In the context, the angel continues, “‘and she will bear a Son; and you shall call His name Jesus, for it is He who will save His people from their sins. Now all this took place that what was spoken by the Lord through the prophet might be fulfilled.'” Mary is going to bear a son. This is the same word used in the introduction to the chapter and also the word used by the angel referring to Joseph as the “son of David.” Transliterated it reads, “huios.” It literally means, “son” but also is used to denote the inheritance or likeness of the father or ancestors, as in “Son of God.” Again, this harkens back to the genealogy. Jesus is not only the son of Joseph by adoption, he is the son of God in total and complete essence. We already see the dual (for lack of a better word) natures of Jesus–fully man, fully God. Nevertheless, he laid aside his majesty to be born of the virgin and his mission is brought to attention. He is going to save his people from their sins. If you are confused about who his people are, read my missives on Revelation. We also see the beginning of many fulfilled prophecies and Joseph’s selfless obedience.
“BEHOLD, THE VIRGIN SHALL BE WITH CHILD, AND SHALL BEAR A SON, AND THEY SHALL CALL HIS NAME IMMANUEL,” which translated means, “GOD WITH US.” And Joseph arose from his sleep, and did as the angel of the Lord commanded him, and took her as his wife, and kept her a virgin until she gave birth to a Son; and he called His name Jesus.”
I love how Matthew writes, “the prophet.” They knew who the prophet was, they knew which scroll to unfurl. We do as well, at this point–it’s on 25% of Christmas cards–Isaiah 7–but that is a missive for another time. Notice now though, that Joseph did what the Lord commanded. He was obedient though it wasn’t convenient. Maybe at Christmas time I will compare and contrast Matthew and Luke’s accounts and really ruin Christmas. I won’t take the time now but most know the story in Luke chapter two. It was not very convenient for Joseph, was it?
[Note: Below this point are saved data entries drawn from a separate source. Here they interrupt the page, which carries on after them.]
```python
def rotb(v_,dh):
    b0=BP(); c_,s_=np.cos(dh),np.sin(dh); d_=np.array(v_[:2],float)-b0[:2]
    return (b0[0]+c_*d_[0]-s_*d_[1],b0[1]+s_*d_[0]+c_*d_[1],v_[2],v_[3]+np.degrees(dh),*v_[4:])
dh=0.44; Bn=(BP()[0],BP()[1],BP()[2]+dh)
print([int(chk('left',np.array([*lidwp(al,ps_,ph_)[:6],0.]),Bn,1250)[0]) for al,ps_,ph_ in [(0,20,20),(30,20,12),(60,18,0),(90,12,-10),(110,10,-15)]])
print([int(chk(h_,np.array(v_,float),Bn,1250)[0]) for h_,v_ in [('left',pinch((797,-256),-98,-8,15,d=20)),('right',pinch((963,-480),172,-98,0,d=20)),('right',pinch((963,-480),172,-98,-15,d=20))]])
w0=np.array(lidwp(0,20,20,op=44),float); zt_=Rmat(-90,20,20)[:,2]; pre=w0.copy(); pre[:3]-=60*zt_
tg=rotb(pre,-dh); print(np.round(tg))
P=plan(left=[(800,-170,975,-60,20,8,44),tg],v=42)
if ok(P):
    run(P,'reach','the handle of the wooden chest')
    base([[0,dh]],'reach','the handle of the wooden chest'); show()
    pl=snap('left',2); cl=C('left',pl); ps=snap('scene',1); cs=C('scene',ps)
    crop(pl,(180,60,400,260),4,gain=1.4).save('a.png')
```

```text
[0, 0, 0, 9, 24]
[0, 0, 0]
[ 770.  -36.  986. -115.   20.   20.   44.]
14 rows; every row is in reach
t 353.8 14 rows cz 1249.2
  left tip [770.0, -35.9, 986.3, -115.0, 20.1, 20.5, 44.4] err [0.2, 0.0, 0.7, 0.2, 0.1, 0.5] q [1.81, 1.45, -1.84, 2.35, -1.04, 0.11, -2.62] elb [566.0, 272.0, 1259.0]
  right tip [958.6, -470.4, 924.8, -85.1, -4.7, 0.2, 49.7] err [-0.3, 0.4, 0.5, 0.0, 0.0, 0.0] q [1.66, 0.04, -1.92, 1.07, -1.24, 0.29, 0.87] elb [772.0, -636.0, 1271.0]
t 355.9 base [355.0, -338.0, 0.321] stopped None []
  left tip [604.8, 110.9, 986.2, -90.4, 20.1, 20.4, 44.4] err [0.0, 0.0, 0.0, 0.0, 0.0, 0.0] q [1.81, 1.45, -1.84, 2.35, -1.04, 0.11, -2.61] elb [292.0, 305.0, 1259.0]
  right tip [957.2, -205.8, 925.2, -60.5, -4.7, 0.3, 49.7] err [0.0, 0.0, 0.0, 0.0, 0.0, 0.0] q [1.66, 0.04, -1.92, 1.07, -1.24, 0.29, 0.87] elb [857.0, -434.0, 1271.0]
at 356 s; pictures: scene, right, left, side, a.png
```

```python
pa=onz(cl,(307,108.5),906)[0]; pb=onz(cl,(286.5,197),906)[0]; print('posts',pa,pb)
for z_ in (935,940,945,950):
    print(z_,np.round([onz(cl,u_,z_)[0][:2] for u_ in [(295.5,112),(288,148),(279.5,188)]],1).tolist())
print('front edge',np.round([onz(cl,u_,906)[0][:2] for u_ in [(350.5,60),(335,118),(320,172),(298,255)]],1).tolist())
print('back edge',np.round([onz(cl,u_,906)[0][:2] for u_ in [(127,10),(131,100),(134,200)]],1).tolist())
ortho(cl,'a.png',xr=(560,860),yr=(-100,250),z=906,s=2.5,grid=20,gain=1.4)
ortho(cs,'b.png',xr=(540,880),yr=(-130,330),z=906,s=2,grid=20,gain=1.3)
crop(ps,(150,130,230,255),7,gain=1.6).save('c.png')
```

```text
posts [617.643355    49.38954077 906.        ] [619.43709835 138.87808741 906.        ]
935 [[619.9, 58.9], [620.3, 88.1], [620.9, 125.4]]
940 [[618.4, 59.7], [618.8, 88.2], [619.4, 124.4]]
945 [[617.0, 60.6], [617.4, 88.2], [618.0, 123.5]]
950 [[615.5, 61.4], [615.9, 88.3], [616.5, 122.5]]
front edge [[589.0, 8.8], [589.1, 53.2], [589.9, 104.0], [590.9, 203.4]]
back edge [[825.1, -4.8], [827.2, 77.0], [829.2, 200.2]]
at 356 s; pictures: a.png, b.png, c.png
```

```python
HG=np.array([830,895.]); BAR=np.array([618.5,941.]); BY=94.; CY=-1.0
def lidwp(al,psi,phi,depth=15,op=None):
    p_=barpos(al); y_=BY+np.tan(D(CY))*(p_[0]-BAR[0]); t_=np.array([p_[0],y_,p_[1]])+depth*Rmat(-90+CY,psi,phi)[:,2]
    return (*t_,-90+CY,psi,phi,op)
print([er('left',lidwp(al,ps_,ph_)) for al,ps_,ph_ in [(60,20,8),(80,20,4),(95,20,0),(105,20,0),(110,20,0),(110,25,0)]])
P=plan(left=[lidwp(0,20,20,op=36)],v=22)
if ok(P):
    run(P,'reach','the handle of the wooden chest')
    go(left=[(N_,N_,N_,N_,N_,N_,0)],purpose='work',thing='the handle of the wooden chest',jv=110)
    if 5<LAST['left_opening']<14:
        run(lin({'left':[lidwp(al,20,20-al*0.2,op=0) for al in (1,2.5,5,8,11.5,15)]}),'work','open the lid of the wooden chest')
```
Jesus, son of Joseph, David, Abraham, God. Matthew chose the patriarchs to present the Jewish line to the Jews. He also gives us a great picture of who Joseph was. Matthew focuses on Joseph, don’t miss that. We understand that it is for proof to the first century Jews, that Jesus was who he said he was. But also to show that Joseph was chosen from long ago to be the father to the Messiah, and that God made the right decision and was indeed with Joseph. This is not a Christmas passage, it’s a father’s day passage.